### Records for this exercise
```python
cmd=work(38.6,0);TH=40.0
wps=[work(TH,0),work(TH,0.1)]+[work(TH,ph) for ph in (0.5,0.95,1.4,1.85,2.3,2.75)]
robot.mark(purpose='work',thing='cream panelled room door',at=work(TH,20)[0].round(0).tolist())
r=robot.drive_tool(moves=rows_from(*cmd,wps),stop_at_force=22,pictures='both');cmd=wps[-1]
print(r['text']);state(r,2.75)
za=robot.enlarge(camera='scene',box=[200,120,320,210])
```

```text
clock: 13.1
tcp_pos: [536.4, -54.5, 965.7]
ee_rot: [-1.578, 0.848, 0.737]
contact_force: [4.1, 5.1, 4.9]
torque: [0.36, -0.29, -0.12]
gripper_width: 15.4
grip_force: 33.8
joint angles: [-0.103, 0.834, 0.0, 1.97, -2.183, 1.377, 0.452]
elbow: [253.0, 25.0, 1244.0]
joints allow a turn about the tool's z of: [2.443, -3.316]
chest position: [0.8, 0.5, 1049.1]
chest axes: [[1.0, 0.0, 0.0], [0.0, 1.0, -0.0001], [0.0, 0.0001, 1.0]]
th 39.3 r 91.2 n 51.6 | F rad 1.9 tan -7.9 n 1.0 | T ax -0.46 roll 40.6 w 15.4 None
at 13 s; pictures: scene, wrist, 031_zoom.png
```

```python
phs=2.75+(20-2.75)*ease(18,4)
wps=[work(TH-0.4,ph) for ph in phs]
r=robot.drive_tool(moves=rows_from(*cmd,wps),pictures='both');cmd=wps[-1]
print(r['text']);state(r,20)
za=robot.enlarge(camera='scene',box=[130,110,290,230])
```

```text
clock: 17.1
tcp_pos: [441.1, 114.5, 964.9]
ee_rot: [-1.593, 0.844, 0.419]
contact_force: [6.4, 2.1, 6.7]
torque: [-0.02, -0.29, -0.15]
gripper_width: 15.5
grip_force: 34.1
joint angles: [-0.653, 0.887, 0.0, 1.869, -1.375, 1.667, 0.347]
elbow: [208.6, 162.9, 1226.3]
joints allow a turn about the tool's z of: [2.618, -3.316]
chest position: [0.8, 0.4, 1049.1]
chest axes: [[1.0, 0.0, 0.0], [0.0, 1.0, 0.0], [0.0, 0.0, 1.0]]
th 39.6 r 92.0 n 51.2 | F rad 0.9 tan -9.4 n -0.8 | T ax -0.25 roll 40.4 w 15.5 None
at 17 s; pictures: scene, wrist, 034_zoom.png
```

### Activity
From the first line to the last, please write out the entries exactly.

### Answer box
```python
cmd=work(38.6,0);TH=40.0
wps=[work(TH,0),work(TH,0.1)]+[work(TH,ph) for ph in (0.5,0.95,1.4,1.85,2.3,2.75)]
robot.mark(purpose='work',thing='cream panelled room door',at=work(TH,20)[0].round(0).tolist())
r=robot.drive_tool(moves=rows_from(*cmd,wps),stop_at_force=22,pictures='both');cmd=wps[-1]
print(r['text']);state(r,2.75)
za=robot.enlarge(camera='scene',box=[200,120,320,210])
```

```text
clock: 13.1
tcp_pos: [536.4, -54.5, 965.7]
ee_rot: [-1.578, 0.848, 0.737]
contact_force: [4.1, 5.1, 4.9]
torque: [0.36, -0.29, -0.12]
gripper_width: 15.4
grip_force: 33.8
joint angles: [-0.103, 0.834, 0.0, 1.97, -2.183, 1.377, 0.452]
elbow: [253.0, 25.0, 1244.0]
joints allow a turn about the tool's z of: [2.443, -3.316]
chest position: [0.8, 0.5, 1049.1]
chest axes: [[1.0, 0.0, 0.0], [0.0, 1.0, -0.0001], [0.0, 0.0001, 1.0]]
th 39.3 r 91.2 n 51.6 | F rad 1.9 tan -7.9 n 1.0 | T ax -0.46 roll 40.6 w 15.4 None
at 13 s; pictures: scene, wrist, 031_zoom.png
```

```python
phs=2.75+(20-2.75)*ease(18,4)
wps=[work(TH-0.4,ph) for ph in phs]
r=robot.drive_tool(moves=rows_from(*cmd,wps),pictures='both');cmd=wps[-1]
print(r['text']);state(r,20)
za=robot.enlarge(camera='scene',box=[130,110,290,230])
```

```text
clock: 17.1
tcp_pos: [441.1, 114.5, 964.9]
ee_rot: [-1.593, 0.844, 0.419]
contact_force: [6.4, 2.1, 6.7]
torque: [-0.02, -0.29, -0.15]
gripper_width: 15.5
grip_force: 34.1
joint angles: [-0.653, 0.887, 0.0, 1.869, -1.375, 1.667, 0.347]
elbow: [208.6, 162.9, 1226.3]
joints allow a turn about the tool's z of: [2.618, -3.316]
chest position: [0.8, 0.4, 1049.1]
chest axes: [[1.0, 0.0, 0.0], [0.0, 1.0, 0.0], [0.0, 0.0, 1.0]]
th 39.6 r 92.0 n 51.2 | F rad 0.9 tan -9.4 n -0.8 | T ax -0.25 roll 40.4 w 15.5 None
at 17 s; pictures: scene, wrist, 034_zoom.png
```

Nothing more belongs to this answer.